Pire, toutes ces péripéties ne font qu’affaiblir et retarder le fameux “pivot vers l’Asie”, souhaité par les USA pour contenir la puissance montante de la Chine.
Au moment où on nous vante encore, ici en France et en Europe, la “protection de l’OTAN”, cette crise profonde de la puissance états-unienne devrait nous éveiller. L’ère de la domination d’une poignée d’états occidentaux sur le monde s’achève. La France doit en prendre acte au plus vite, et préparer un tournant de sa politique étrangère et de défense. La politique étrangère doit s’orienter vers l’avenir, vers la coopération gagnant – gagnant avec les états du Sud, les pays en voie de développement. La politique de défense doit cesser d’être une politique de guerre et se concentrer sur la protection du territoire national, en réduisant les moyens de projection (si la douzaine de porte-avions états-uniens se révèlent inutiles, que dire de notre unique exemplaire, nécessairement en entretien la moitié du temps).

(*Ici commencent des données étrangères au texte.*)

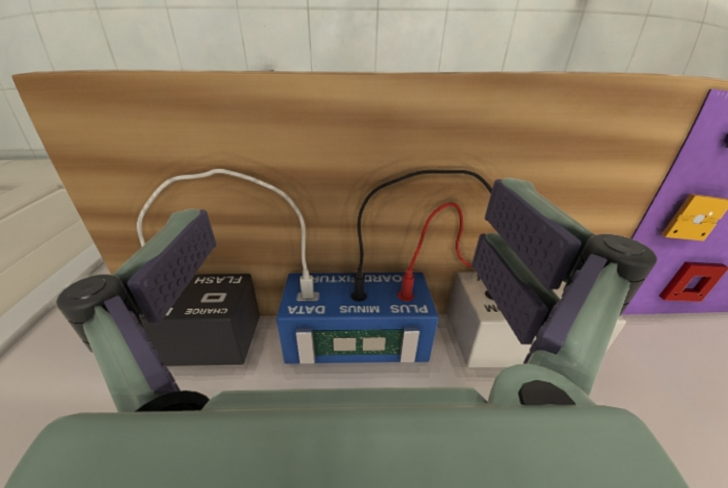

Après l’échec cuisant au Mali, au Burkina Faso et au Niger, la crise absurde de Mayotte doit nous éveiller à cette nouvelle politique. Si la France peut rester à Mayotte, ce ne peut être que dans une vision de développement commun de l’Archipel des Comores, non pas contre les populations locales, non pas en opposant les uns aux autres, non pas en dressant, comme le propose Gérald Darmanin, un “rideau de fer maritime” entre ces îles. Il s’agit d’envisager avec le gouvernement comoréen et avec les populations, un accord de développement qui réduise les écarts, permette à tous de vivre dignement sans risquer sa vie dans des traversées illégales. La présence française prendrait alors sens, le temps qu’une nouvelle étape soit franchie et que les plaies du passé se referment. Construire un destin commun, plutôt qu’une domination illusoire.

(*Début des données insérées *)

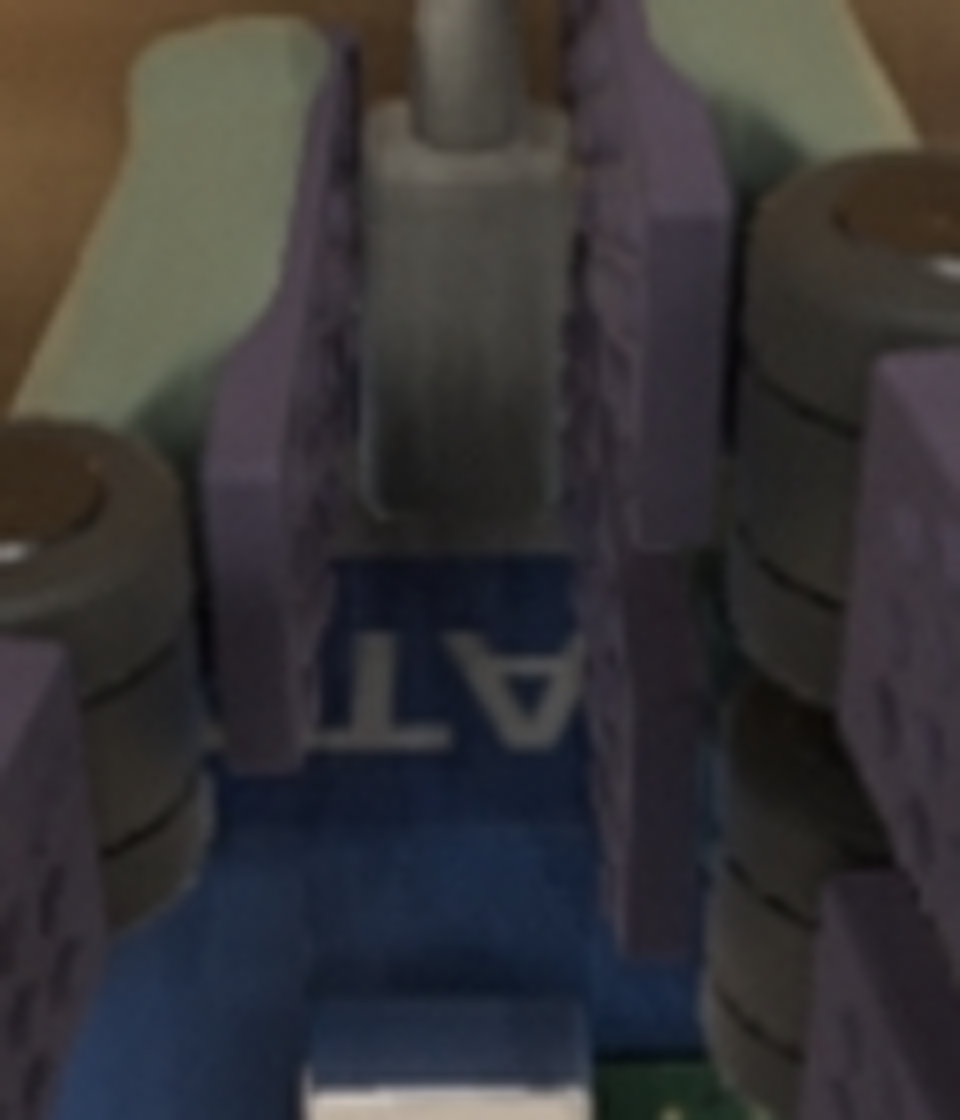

La soi-disant “construction européenne” fait partie de ces illusions mortelles, de l’espoir dangereux de reconstruire une puissance “occidentale” perdue. Pourquoi la France – comme les autres pays d’ailleurs – ne semble que s’y perdre et rien y gagner ? Parce qu’elle méconnaît la réalité. L’Europe est divisée entre des états-nations construits précocement. Elle est et restera divisée encore longtemps, comme le montre le fonctionnement réel de l’UE : un cadre de négociation et d’opposition permanent, voulu par les USA parce qu’il les place en position d’arbitre et de leader. Coopérer, commercer, l’Union Européenne sait le faire (sauf quand – même sur ce terrain – elle sombre dans la logique des “sanctions” à l’encontre de son propre intérêt). Se disputer aussi. Construire un état et une nation, c’est une autre affaire. On ne manipule pas l’anthropologie comme cela.

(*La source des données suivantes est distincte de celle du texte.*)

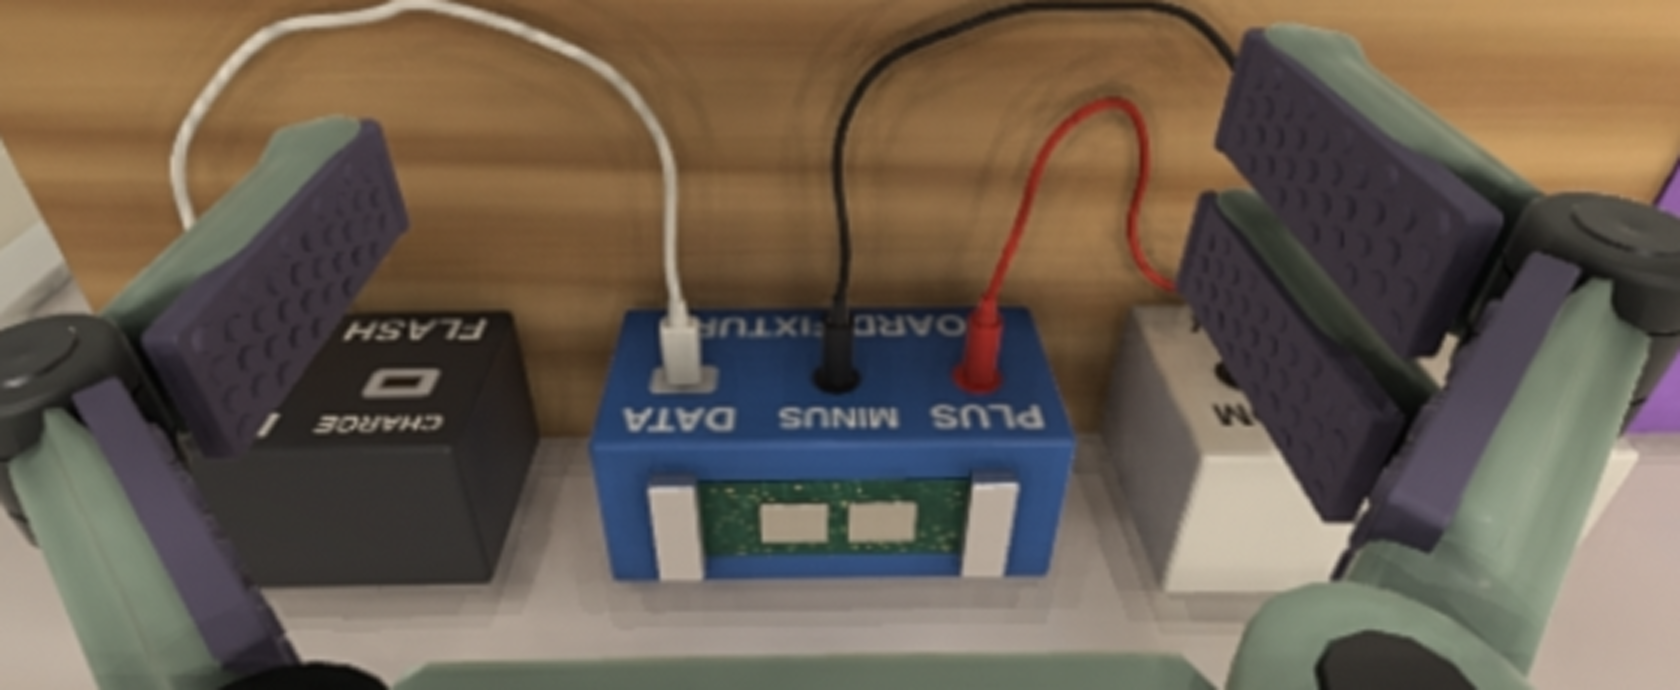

La France doit construire son avenir en tant que nation indépendante, car c’est ce qu’elle est. Elle doit assumer sa sécurité. Mais cela passe d’abord par la sortie des conflits inutiles et perdus d’avance et la reconstruction d’une capacité internationale de coopération, centrée sur le monde de demain, ouverte, pour le développement commun et la fraternité.